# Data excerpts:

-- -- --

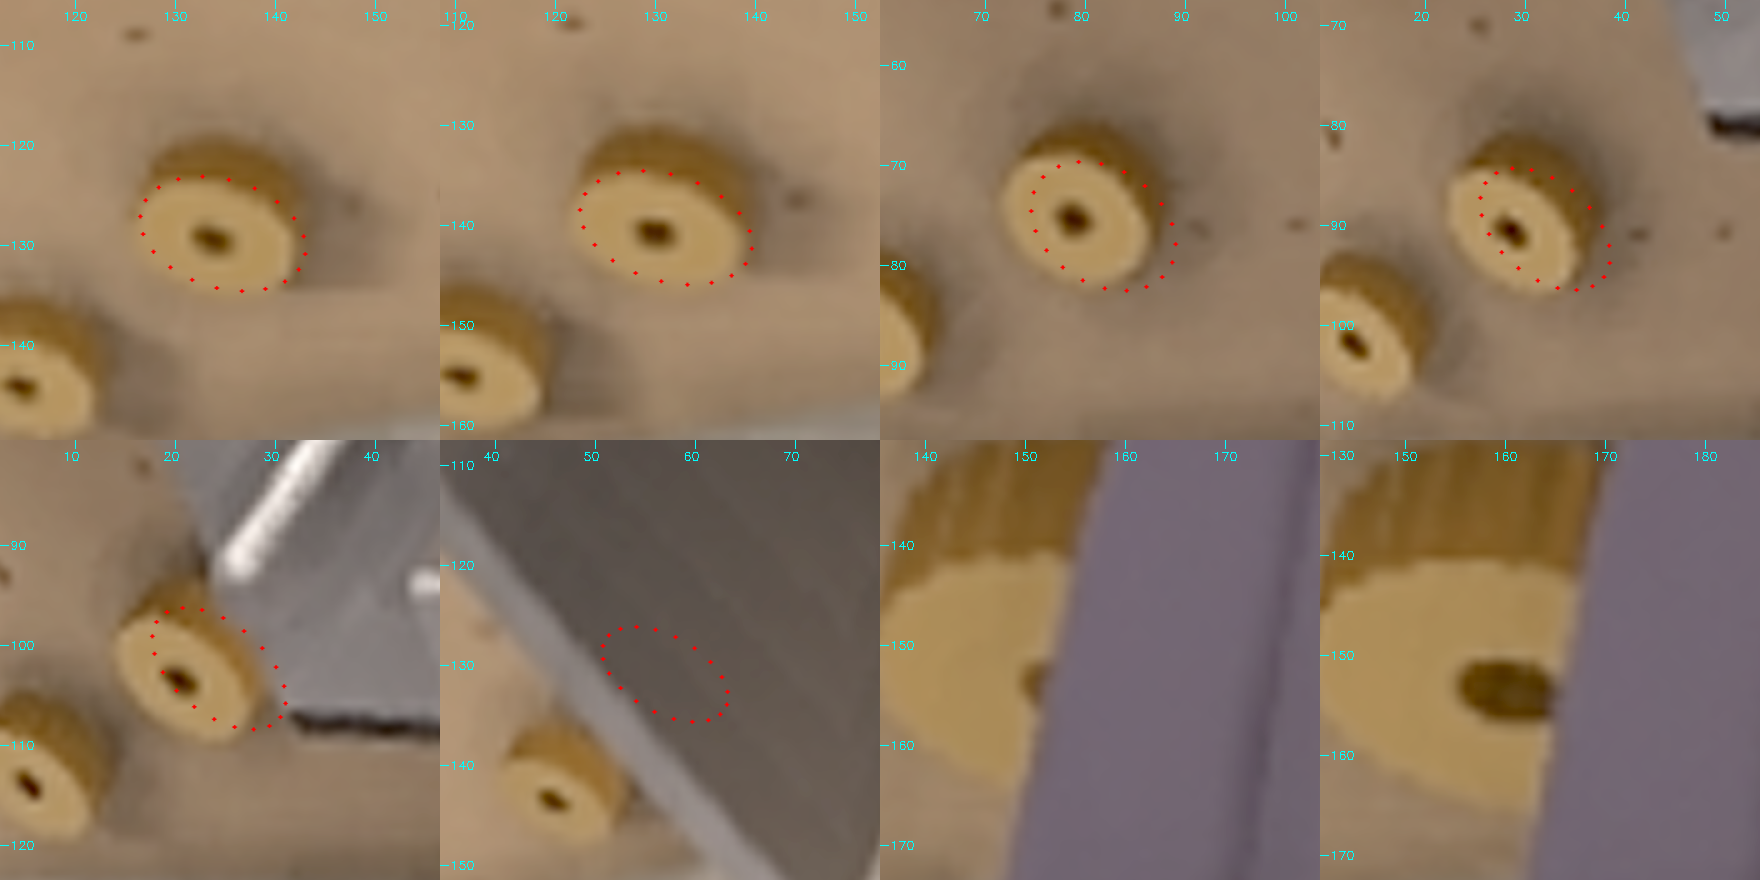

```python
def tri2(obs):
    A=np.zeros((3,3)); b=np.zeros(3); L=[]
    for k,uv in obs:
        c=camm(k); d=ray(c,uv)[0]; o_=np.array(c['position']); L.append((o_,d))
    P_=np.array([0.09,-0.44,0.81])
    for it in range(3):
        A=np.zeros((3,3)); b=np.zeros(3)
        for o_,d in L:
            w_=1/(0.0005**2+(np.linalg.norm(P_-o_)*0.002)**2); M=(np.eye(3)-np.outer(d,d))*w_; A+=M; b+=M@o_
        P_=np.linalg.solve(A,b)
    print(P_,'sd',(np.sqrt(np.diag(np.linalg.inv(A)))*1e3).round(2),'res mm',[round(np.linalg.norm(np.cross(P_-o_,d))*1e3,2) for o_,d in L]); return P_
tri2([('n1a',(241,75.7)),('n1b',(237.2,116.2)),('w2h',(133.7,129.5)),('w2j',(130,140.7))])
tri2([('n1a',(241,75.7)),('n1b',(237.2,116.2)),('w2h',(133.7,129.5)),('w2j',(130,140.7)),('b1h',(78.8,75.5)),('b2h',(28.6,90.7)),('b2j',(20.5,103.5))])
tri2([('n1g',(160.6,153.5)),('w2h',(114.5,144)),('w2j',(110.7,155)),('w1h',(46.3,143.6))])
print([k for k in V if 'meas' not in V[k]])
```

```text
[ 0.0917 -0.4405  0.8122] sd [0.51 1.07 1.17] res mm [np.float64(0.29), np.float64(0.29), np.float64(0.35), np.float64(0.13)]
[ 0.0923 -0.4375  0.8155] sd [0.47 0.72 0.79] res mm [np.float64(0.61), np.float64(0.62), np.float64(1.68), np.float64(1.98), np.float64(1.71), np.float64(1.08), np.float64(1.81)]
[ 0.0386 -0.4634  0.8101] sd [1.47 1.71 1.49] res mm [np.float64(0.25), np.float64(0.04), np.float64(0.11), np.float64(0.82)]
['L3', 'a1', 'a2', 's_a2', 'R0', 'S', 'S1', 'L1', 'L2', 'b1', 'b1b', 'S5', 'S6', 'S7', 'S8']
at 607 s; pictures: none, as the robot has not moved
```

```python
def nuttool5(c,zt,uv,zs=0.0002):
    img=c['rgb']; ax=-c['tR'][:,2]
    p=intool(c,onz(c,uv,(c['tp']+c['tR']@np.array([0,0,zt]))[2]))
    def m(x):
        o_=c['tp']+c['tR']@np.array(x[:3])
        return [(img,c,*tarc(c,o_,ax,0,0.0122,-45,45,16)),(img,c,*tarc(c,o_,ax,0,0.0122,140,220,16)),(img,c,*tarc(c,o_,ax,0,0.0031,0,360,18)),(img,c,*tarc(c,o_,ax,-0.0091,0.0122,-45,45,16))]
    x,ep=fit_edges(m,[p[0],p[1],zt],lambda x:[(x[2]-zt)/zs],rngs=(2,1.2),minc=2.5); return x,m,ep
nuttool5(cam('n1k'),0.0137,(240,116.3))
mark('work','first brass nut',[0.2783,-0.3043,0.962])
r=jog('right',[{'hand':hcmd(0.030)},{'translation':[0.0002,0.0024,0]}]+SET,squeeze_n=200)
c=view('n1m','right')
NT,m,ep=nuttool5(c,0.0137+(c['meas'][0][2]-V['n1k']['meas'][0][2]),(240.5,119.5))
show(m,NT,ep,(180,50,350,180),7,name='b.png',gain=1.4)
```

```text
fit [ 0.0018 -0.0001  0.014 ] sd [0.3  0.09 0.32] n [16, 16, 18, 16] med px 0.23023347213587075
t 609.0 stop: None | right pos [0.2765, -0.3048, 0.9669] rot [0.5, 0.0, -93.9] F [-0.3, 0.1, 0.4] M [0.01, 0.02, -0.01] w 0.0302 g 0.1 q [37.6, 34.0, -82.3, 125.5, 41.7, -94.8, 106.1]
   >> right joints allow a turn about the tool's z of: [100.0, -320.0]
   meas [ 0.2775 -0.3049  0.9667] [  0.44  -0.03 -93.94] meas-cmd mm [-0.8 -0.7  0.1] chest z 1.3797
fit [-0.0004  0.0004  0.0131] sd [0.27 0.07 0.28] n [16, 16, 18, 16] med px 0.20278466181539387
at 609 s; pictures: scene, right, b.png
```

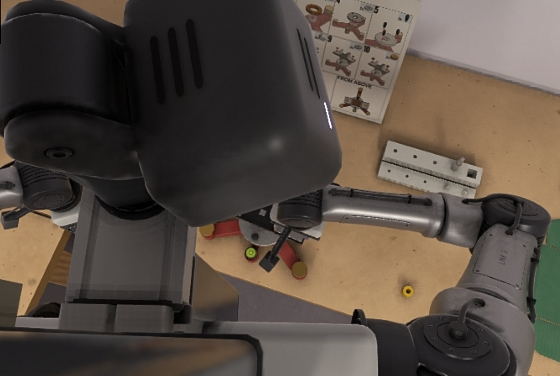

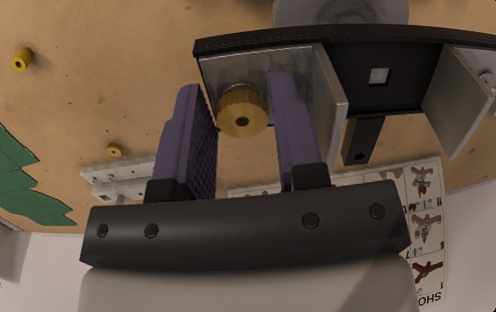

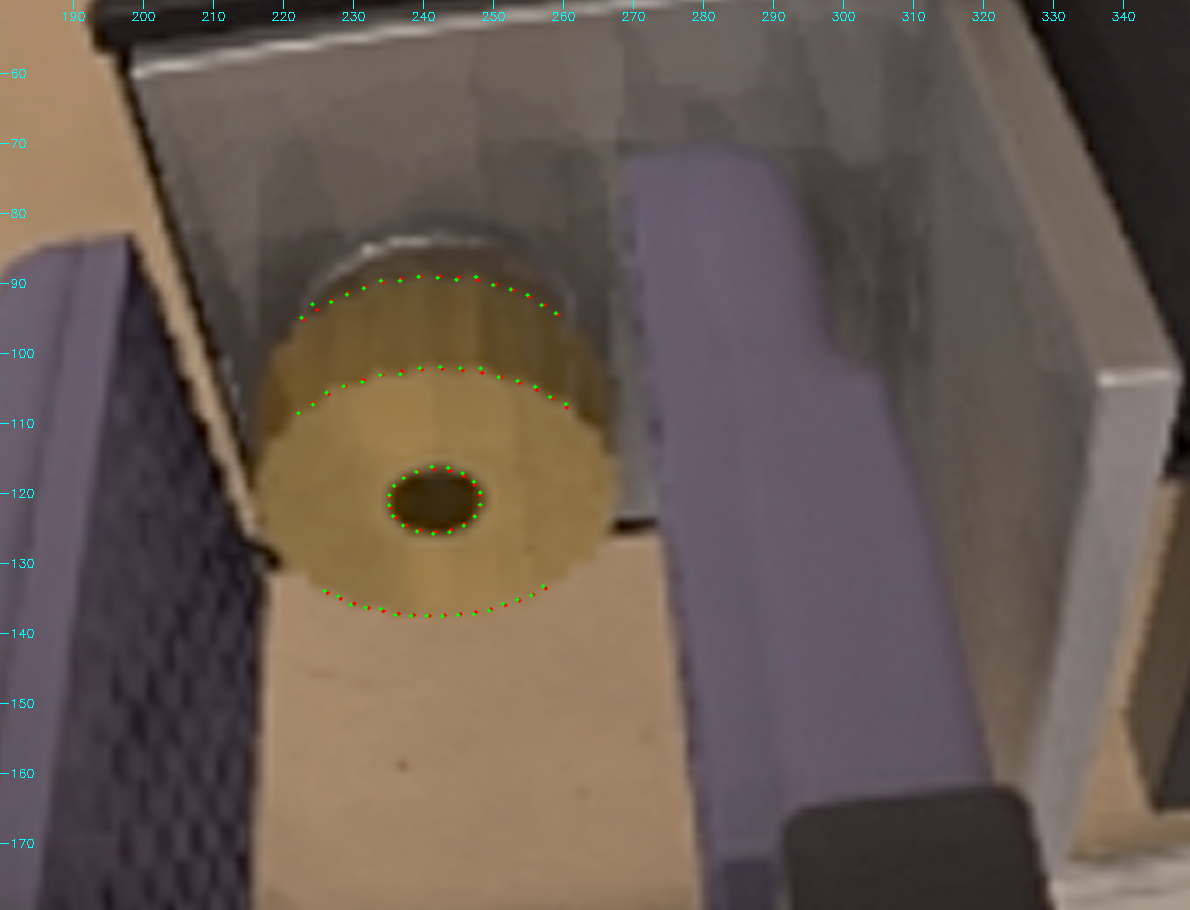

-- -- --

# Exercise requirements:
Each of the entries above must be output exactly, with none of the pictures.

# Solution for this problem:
```python
def tri2(obs):
    A=np.zeros((3,3)); b=np.zeros(3); L=[]
    for k,uv in obs:
        c=camm(k); d=ray(c,uv)[0]; o_=np.array(c['position']); L.append((o_,d))
    P_=np.array([0.09,-0.44,0.81])
    for it in range(3):
        A=np.zeros((3,3)); b=np.zeros(3)
        for o_,d in L:
            w_=1/(0.0005**2+(np.linalg.norm(P_-o_)*0.002)**2); M=(np.eye(3)-np.outer(d,d))*w_; A+=M; b+=M@o_
        P_=np.linalg.solve(A,b)
    print(P_,'sd',(np.sqrt(np.diag(np.linalg.inv(A)))*1e3).round(2),'res mm',[round(np.linalg.norm(np.cross(P_-o_,d))*1e3,2) for o_,d in L]); return P_
tri2([('n1a',(241,75.7)),('n1b',(237.2,116.2)),('w2h',(133.7,129.5)),('w2j',(130,140.7))])
tri2([('n1a',(241,75.7)),('n1b',(237.2,116.2)),('w2h',(133.7,129.5)),('w2j',(130,140.7)),('b1h',(78.8,75.5)),('b2h',(28.6,90.7)),('b2j',(20.5,103.5))])
tri2([('n1g',(160.6,153.5)),('w2h',(114.5,144)),('w2j',(110.7,155)),('w1h',(46.3,143.6))])
print([k for k in V if 'meas' not in V[k]])
```

```text
[ 0.0917 -0.4405  0.8122] sd [0.51 1.07 1.17] res mm [np.float64(0.29), np.float64(0.29), np.float64(0.35), np.float64(0.13)]
[ 0.0923 -0.4375  0.8155] sd [0.47 0.72 0.79] res mm [np.float64(0.61), np.float64(0.62), np.float64(1.68), np.float64(1.98), np.float64(1.71), np.float64(1.08), np.float64(1.81)]
[ 0.0386 -0.4634  0.8101] sd [1.47 1.71 1.49] res mm [np.float64(0.25), np.float64(0.04), np.float64(0.11), np.float64(0.82)]
['L3', 'a1', 'a2', 's_a2', 'R0', 'S', 'S1', 'L1', 'L2', 'b1', 'b1b', 'S5', 'S6', 'S7', 'S8']
at 607 s; pictures: none, as the robot has not moved
```

```python
def nuttool5(c,zt,uv,zs=0.0002):
    img=c['rgb']; ax=-c['tR'][:,2]
    p=intool(c,onz(c,uv,(c['tp']+c['tR']@np.array([0,0,zt]))[2]))
    def m(x):
        o_=c['tp']+c['tR']@np.array(x[:3])
        return [(img,c,*tarc(c,o_,ax,0,0.0122,-45,45,16)),(img,c,*tarc(c,o_,ax,0,0.0122,140,220,16)),(img,c,*tarc(c,o_,ax,0,0.0031,0,360,18)),(img,c,*tarc(c,o_,ax,-0.0091,0.0122,-45,45,16))]
    x,ep=fit_edges(m,[p[0],p[1],zt],lambda x:[(x[2]-zt)/zs],rngs=(2,1.2),minc=2.5); return x,m,ep
nuttool5(cam('n1k'),0.0137,(240,116.3))
mark('work','first brass nut',[0.2783,-0.3043,0.962])
r=jog('right',[{'hand':hcmd(0.030)},{'translation':[0.0002,0.0024,0]}]+SET,squeeze_n=200)
c=view('n1m','right')
NT,m,ep=nuttool5(c,0.0137+(c['meas'][0][2]-V['n1k']['meas'][0][2]),(240.5,119.5))
show(m,NT,ep,(180,50,350,180),7,name='b.png',gain=1.4)
```

```text
fit [ 0.0018 -0.0001  0.014 ] sd [0.3  0.09 0.32] n [16, 16, 18, 16] med px 0.23023347213587075
t 609.0 stop: None | right pos [0.2765, -0.3048, 0.9669] rot [0.5, 0.0, -93.9] F [-0.3, 0.1, 0.4] M [0.01, 0.02, -0.01] w 0.0302 g 0.1 q [37.6, 34.0, -82.3, 125.5, 41.7, -94.8, 106.1]
   >> right joints allow a turn about the tool's z of: [100.0, -320.0]
   meas [ 0.2775 -0.3049  0.9667] [  0.44  -0.03 -93.94] meas-cmd mm [-0.8 -0.7  0.1] chest z 1.3797
fit [-0.0004  0.0004  0.0131] sd [0.27 0.07 0.28] n [16, 16, 18, 16] med px 0.20278466181539387
at 609 s; pictures: scene, right, b.png
```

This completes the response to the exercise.